Tech giant Apple (AAPL 1.27%) has proven resilient, holding up better than the Nasdaq Composite over the past year. However, even Apple stock has slipped over the past six months, down more than 20% since the beginning of 2022.

Apple is an obvious winner and one of the largest companies in the world today. Is the recent decline a buying opportunity or a sign of prolonged danger on the horizon?

Here is why investors should pause before rushing to buy that dip in the stock price.

Apple's shares aren't cheap yet

Investors have enjoyed a solid stretch from Apple over the past three years; the stock has been up more than 170%. However, the stock has outrun the company's growth, and you can see below how the stock's price-to-earnings (P/E) ratio has exploded since the pandemic began in early 2020.

AAPL PE Ratio Chart.

AAPL P/E Ratio data by YCharts.

You can also see how the recent dip has begun pulling that valuation back to earth. However, it's still hard to say that Apple has become cheap. The current P/E ratio of 22 is still higher than the stock's decade median of 16.

Whenever a stock trades above or below its historical valuations, investors must ask themselves whether the fundamentals have changed to justify it or if the stock is more likely to revert to its historical trends.

In Apple's case, the bear market could squeeze more juice from the valuation. Here's why.

Trying to clear a high bar

Apple's revenue can be cyclical, with periods of peaks and valleys because major iPhone updates can cause many consumers to upgrade their devices. For example, Apple's first iPhone with 5G compatibility was announced at the end of 2020 (iPhone 12). That and the iPhone 13 caused a significant growth spurt that pushed revenue growth to its highest in a decade.

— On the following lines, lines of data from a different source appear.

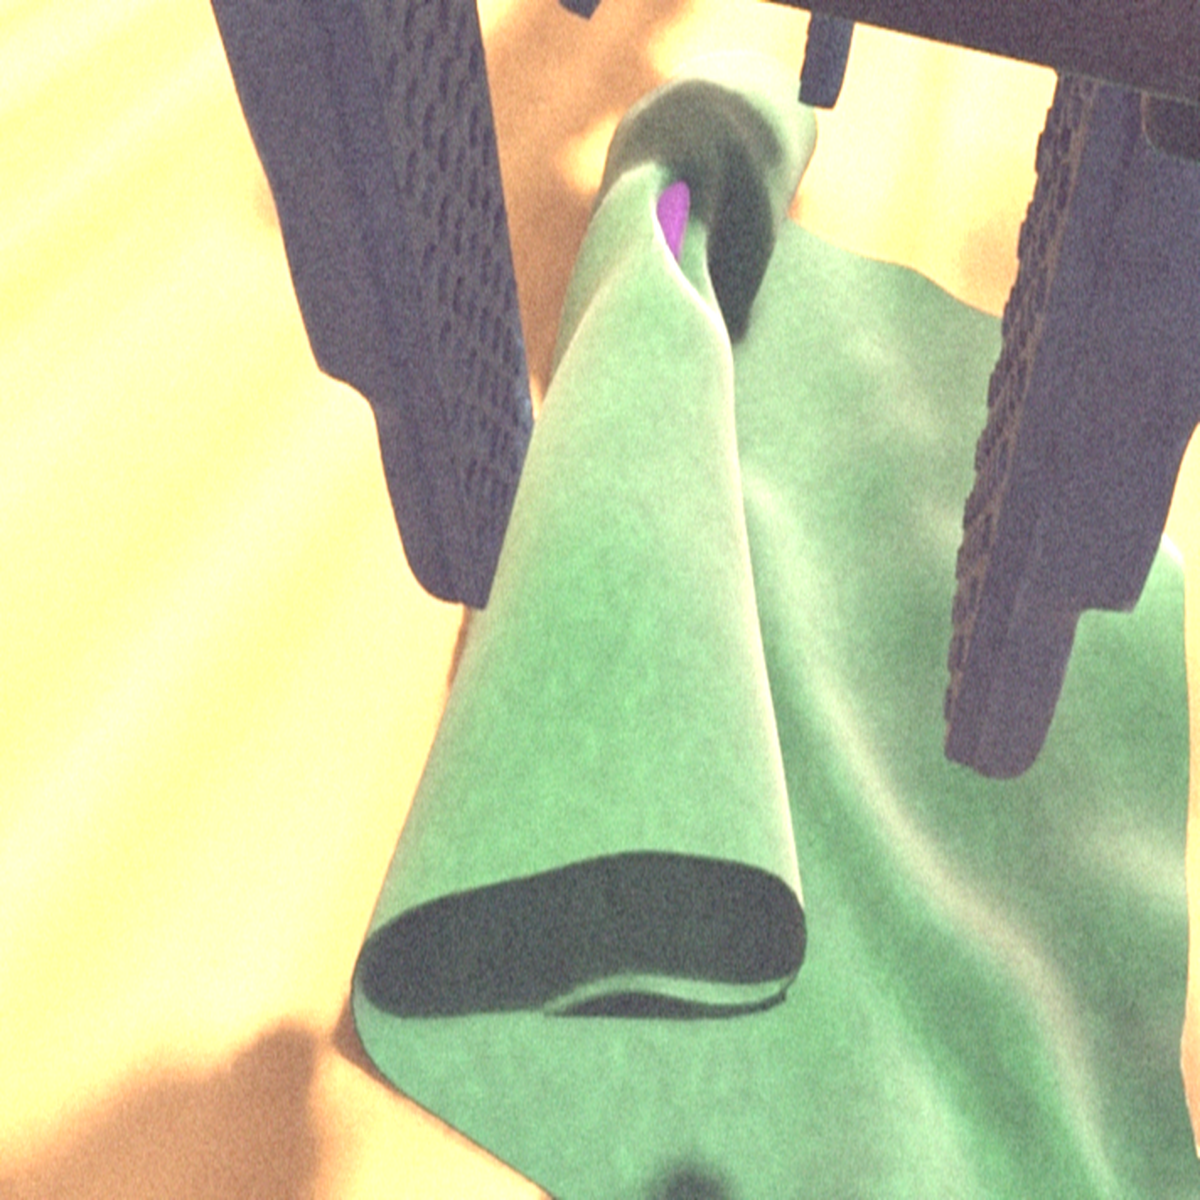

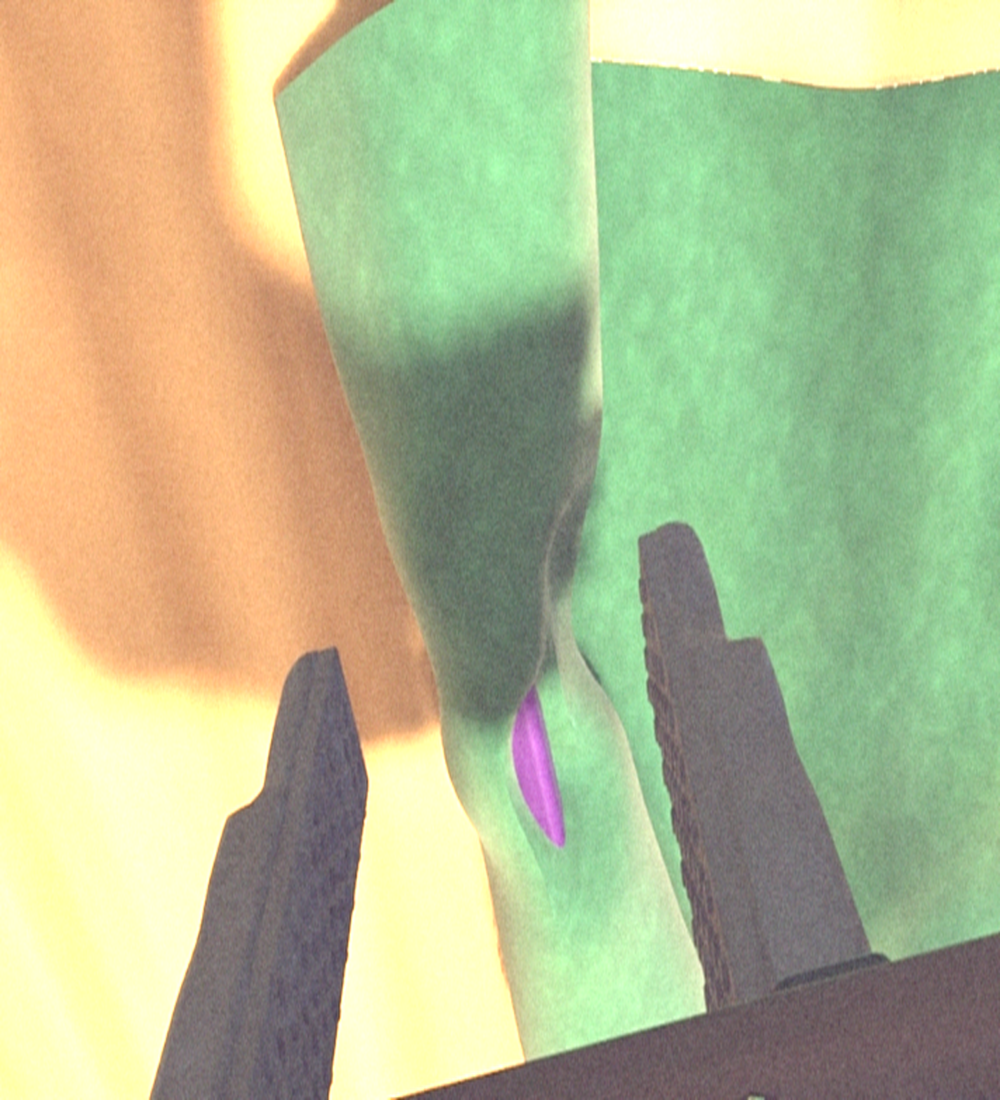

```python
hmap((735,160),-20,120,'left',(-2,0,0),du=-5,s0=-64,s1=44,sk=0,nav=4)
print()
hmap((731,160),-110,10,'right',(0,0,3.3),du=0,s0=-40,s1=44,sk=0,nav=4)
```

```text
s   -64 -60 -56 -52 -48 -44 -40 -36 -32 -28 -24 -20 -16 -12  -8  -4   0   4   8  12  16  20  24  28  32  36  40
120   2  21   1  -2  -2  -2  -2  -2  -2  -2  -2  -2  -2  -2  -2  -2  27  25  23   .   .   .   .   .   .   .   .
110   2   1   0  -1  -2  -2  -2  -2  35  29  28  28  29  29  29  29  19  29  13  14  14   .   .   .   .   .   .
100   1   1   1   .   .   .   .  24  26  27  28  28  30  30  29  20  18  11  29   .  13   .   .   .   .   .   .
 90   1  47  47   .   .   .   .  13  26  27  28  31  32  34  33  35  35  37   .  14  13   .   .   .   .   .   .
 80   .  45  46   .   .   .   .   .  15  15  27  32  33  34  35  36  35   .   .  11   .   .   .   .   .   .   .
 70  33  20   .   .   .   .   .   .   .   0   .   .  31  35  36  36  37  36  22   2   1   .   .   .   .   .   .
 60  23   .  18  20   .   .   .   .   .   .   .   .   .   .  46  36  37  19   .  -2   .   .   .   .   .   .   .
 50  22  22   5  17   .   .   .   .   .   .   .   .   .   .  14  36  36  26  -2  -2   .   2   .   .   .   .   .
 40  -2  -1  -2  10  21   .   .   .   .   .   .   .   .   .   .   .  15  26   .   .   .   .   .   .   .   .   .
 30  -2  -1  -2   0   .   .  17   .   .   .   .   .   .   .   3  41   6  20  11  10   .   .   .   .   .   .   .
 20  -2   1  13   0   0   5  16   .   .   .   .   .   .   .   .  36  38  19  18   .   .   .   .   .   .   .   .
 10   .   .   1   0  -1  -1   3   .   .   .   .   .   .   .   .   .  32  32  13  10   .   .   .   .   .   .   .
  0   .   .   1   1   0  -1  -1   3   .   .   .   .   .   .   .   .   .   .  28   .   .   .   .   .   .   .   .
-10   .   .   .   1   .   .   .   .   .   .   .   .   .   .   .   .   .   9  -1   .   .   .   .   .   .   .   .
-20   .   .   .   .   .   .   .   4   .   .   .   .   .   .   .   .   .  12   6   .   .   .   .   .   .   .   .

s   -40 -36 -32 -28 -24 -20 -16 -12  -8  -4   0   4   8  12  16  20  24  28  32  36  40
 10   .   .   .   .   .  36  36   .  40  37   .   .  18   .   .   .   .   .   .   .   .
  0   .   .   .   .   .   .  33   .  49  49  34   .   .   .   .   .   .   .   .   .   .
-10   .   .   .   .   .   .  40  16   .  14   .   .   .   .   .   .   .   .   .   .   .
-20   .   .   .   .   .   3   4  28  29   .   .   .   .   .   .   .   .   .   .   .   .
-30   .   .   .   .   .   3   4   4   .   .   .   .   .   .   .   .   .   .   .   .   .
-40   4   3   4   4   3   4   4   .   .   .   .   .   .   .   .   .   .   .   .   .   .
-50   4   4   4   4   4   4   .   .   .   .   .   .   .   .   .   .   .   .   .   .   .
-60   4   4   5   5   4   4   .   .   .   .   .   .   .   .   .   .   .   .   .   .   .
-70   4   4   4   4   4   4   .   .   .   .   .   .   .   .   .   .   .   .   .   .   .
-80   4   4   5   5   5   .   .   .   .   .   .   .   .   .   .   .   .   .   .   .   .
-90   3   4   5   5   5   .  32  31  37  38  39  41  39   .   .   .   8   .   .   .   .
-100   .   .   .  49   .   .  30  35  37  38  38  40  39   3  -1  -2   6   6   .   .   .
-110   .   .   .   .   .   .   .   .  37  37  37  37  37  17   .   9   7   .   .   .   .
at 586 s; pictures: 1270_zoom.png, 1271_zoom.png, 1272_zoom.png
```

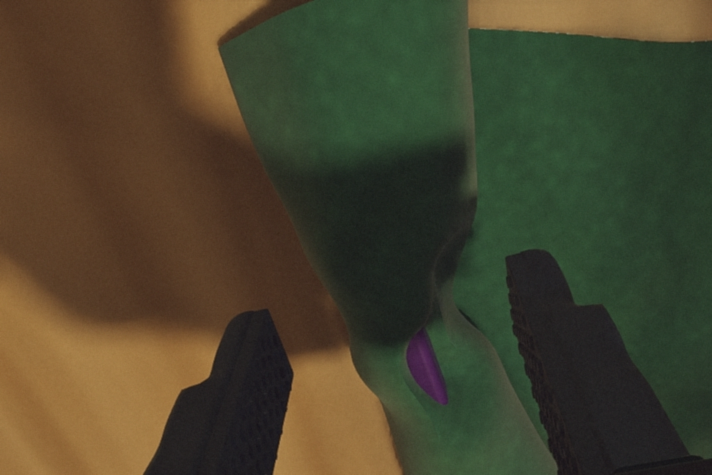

AAPL Revenue (Quarterly YOY Growth) Chart.

AAPL Revenue (Quarterly YOY Growth) data by YCharts.

The higher growth helped drive the stock's valuation as high as it went, but now the company is coming down on the other side of that spurt. With most iPhone financing plans spanning one to two years, many consumers have already upgraded to new devices, and you can see the revenue growth plummeting in the above chart as the cycle turns over.

Wall Street analysts project Apple to grow revenue at a mid-single-digit rate over the next several years. This trickles down to the bottom line; analysts believe earnings-per-share (EPS) will grow at an estimated annual growth rate of 12% over the next three to five years.

Apple has grown EPS by an average of 15% per year over the past decade, so it's hard to justify a higher P/E ratio for the stock with growth potentially slowing.

A luxury versus a necessity

Tightening consumer spending could potentially pour more cold water on near-term demand for iPhones. It's no secret that inflation is rampant, and consumer sentiment is currently its lowest on record, going back to 1980 for a comparable measurement.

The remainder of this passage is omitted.